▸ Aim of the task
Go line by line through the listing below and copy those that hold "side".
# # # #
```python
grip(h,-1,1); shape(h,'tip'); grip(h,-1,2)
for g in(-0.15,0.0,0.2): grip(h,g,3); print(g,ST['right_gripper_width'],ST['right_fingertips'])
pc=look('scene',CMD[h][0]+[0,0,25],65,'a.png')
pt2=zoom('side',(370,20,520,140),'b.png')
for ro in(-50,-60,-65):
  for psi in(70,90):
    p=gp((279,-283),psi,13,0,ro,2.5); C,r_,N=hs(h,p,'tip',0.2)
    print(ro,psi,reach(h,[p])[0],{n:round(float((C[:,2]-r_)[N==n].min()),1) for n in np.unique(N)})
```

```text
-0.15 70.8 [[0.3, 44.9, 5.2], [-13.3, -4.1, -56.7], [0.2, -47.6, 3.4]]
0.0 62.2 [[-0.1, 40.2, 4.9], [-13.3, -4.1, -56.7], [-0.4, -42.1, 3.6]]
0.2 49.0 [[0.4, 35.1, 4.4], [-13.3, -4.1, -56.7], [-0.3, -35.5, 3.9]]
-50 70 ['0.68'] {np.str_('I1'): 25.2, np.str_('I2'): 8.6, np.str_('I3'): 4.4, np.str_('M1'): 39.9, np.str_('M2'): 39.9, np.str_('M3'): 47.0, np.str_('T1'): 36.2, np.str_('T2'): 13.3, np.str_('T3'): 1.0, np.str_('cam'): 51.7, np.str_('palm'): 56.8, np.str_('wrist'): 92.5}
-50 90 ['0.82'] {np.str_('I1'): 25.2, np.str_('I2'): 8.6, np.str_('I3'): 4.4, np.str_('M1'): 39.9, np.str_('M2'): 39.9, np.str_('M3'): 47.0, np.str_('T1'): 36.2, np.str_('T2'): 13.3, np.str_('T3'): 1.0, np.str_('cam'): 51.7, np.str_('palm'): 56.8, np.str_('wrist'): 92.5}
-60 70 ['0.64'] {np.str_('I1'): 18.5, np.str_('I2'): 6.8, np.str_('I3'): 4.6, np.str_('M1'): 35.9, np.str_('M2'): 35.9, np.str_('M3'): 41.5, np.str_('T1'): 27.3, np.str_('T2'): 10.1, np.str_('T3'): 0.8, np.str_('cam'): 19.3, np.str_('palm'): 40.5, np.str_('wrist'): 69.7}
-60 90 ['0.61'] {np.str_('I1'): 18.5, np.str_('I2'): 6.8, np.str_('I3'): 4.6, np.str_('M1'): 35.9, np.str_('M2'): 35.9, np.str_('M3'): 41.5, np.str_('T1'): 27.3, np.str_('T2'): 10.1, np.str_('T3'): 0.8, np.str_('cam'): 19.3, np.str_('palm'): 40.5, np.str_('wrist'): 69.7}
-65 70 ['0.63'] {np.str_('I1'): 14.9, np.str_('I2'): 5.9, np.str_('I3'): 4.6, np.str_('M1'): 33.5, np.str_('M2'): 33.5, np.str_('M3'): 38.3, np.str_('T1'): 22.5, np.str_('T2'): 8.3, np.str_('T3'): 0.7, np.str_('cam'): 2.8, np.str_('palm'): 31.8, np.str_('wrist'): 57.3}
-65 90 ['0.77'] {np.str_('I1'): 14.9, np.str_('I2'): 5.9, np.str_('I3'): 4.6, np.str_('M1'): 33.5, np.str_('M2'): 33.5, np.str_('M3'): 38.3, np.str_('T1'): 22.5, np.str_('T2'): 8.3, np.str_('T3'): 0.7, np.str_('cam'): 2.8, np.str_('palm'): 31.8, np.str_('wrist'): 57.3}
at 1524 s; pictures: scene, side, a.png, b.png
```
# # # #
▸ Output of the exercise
pt2=zoom('side',(370,20,520,140),'b.png')
at 1524 s; pictures: scene, side, a.png, b.png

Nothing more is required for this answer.